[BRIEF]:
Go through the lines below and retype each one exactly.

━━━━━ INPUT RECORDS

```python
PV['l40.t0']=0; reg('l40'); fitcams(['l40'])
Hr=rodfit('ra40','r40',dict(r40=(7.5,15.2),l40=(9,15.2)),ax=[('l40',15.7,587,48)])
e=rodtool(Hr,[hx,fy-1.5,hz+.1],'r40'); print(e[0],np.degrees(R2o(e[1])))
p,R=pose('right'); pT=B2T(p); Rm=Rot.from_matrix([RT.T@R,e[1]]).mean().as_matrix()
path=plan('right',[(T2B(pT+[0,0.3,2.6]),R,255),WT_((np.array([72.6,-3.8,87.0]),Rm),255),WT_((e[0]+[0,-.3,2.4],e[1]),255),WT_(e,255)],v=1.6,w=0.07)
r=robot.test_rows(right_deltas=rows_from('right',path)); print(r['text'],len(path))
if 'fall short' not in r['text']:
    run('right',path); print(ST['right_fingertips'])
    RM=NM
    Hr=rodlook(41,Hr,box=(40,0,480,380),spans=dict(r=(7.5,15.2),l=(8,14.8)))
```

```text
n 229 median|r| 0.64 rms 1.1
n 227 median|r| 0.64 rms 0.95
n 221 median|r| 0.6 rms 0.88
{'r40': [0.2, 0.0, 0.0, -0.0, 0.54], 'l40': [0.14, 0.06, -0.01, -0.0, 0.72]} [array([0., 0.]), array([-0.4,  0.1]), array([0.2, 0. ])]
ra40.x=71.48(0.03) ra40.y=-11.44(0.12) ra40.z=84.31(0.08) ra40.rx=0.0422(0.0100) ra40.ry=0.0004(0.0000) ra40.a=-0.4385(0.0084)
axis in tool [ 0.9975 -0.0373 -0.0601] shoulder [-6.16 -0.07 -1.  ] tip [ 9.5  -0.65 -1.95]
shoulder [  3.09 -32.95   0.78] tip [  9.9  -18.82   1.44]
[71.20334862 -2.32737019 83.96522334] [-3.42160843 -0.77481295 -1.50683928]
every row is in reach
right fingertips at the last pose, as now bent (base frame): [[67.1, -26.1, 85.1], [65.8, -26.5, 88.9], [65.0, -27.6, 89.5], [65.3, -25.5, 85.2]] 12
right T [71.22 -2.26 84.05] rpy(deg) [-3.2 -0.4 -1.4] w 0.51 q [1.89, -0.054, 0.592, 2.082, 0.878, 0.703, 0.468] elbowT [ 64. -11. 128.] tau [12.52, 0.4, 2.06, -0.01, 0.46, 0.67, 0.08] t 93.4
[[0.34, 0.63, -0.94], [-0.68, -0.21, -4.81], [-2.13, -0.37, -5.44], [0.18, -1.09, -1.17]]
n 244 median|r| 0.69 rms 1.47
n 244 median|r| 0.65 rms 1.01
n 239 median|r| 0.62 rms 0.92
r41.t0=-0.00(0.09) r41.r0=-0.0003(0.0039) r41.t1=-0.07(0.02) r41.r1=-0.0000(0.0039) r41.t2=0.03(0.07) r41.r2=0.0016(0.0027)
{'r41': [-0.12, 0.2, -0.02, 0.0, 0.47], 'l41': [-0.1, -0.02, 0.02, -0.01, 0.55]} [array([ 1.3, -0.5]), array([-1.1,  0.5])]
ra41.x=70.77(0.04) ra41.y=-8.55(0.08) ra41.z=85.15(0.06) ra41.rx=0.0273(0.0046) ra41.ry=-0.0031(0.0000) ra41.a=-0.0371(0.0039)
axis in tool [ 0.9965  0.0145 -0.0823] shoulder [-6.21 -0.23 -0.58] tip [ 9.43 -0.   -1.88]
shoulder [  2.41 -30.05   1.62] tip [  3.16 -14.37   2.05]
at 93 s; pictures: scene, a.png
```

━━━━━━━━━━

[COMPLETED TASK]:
```python
PV['l40.t0']=0; reg('l40'); fitcams(['l40'])
Hr=rodfit('ra40','r40',dict(r40=(7.5,15.2),l40=(9,15.2)),ax=[('l40',15.7,587,48)])
e=rodtool(Hr,[hx,fy-1.5,hz+.1],'r40'); print(e[0],np.degrees(R2o(e[1])))
p,R=pose('right'); pT=B2T(p); Rm=Rot.from_matrix([RT.T@R,e[1]]).mean().as_matrix()
path=plan('right',[(T2B(pT+[0,0.3,2.6]),R,255),WT_((np.array([72.6,-3.8,87.0]),Rm),255),WT_((e[0]+[0,-.3,2.4],e[1]),255),WT_(e,255)],v=1.6,w=0.07)
r=robot.test_rows(right_deltas=rows_from('right',path)); print(r['text'],len(path))
if 'fall short' not in r['text']:
    run('right',path); print(ST['right_fingertips'])
    RM=NM
    Hr=rodlook(41,Hr,box=(40,0,480,380),spans=dict(r=(7.5,15.2),l=(8,14.8)))
```

```text
n 229 median|r| 0.64 rms 1.1
n 227 median|r| 0.64 rms 0.95
n 221 median|r| 0.6 rms 0.88
{'r40': [0.2, 0.0, 0.0, -0.0, 0.54], 'l40': [0.14, 0.06, -0.01, -0.0, 0.72]} [array([0., 0.]), array([-0.4,  0.1]), array([0.2, 0. ])]
ra40.x=71.48(0.03) ra40.y=-11.44(0.12) ra40.z=84.31(0.08) ra40.rx=0.0422(0.0100) ra40.ry=0.0004(0.0000) ra40.a=-0.4385(0.0084)
axis in tool [ 0.9975 -0.0373 -0.0601] shoulder [-6.16 -0.07 -1.  ] tip [ 9.5  -0.65 -1.95]
shoulder [  3.09 -32.95   0.78] tip [  9.9  -18.82   1.44]
[71.20334862 -2.32737019 83.96522334] [-3.42160843 -0.77481295 -1.50683928]
every row is in reach
right fingertips at the last pose, as now bent (base frame): [[67.1, -26.1, 85.1], [65.8, -26.5, 88.9], [65.0, -27.6, 89.5], [65.3, -25.5, 85.2]] 12
right T [71.22 -2.26 84.05] rpy(deg) [-3.2 -0.4 -1.4] w 0.51 q [1.89, -0.054, 0.592, 2.082, 0.878, 0.703, 0.468] elbowT [ 64. -11. 128.] tau [12.52, 0.4, 2.06, -0.01, 0.46, 0.67, 0.08] t 93.4
[[0.34, 0.63, -0.94], [-0.68, -0.21, -4.81], [-2.13, -0.37, -5.44], [0.18, -1.09, -1.17]]
n 244 median|r| 0.69 rms 1.47
n 244 median|r| 0.65 rms 1.01
n 239 median|r| 0.62 rms 0.92
r41.t0=-0.00(0.09) r41.r0=-0.0003(0.0039) r41.t1=-0.07(0.02) r41.r1=-0.0000(0.0039) r41.t2=0.03(0.07) r41.r2=0.0016(0.0027)
{'r41': [-0.12, 0.2, -0.02, 0.0, 0.47], 'l41': [-0.1, -0.02, 0.02, -0.01, 0.55]} [array([ 1.3, -0.5]), array([-1.1,  0.5])]
ra41.x=70.77(0.04) ra41.y=-8.55(0.08) ra41.z=85.15(0.06) ra41.rx=0.0273(0.0046) ra41.ry=-0.0031(0.0000) ra41.a=-0.0371(0.0039)
axis in tool [ 0.9965  0.0145 -0.0823] shoulder [-6.21 -0.23 -0.58] tip [ 9.43 -0.   -1.88]
shoulder [  2.41 -30.05   1.62] tip [  3.16 -14.37   2.05]
at 93 s; pictures: scene, a.png
```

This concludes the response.